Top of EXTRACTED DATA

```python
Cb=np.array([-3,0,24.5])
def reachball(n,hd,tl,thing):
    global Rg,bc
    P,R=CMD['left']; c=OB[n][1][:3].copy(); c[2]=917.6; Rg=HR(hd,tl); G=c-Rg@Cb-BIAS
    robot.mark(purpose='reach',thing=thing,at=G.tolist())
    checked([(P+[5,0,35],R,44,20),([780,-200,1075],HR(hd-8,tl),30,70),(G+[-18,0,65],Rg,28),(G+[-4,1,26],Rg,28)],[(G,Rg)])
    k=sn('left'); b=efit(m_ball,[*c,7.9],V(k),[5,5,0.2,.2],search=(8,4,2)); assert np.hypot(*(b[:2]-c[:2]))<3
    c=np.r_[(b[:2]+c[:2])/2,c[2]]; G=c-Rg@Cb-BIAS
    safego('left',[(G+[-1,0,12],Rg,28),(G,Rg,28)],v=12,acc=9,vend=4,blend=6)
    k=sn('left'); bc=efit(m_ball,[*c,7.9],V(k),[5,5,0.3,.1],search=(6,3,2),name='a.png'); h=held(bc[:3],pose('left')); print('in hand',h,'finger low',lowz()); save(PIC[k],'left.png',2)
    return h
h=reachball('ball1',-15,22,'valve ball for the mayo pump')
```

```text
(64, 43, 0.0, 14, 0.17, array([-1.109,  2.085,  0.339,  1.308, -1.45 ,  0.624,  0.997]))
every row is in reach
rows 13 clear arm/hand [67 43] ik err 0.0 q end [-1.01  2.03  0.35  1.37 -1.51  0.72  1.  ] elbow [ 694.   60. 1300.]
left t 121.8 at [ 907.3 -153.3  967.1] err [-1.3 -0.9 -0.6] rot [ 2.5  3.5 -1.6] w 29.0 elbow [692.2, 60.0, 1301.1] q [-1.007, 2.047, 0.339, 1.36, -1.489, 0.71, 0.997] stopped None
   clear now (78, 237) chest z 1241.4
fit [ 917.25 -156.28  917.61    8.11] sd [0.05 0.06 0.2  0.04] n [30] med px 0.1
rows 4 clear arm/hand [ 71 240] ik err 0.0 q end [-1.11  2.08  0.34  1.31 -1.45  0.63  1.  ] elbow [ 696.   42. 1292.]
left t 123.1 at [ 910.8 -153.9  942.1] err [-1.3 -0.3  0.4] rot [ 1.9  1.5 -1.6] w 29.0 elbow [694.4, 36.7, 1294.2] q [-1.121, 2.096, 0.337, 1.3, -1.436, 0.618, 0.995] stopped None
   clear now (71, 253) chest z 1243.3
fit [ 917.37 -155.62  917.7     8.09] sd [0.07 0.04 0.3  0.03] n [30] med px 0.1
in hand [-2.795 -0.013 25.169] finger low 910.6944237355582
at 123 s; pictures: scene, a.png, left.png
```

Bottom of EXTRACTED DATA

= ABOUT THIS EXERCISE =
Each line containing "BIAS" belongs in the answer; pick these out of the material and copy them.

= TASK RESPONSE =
    P,R=CMD['left']; c=OB[n][1][:3].copy(); c[2]=917.6; Rg=HR(hd,tl); G=c-Rg@Cb-BIAS
    c=np.r_[(b[:2]+c[:2])/2,c[2]]; G=c-Rg@Cb-BIAS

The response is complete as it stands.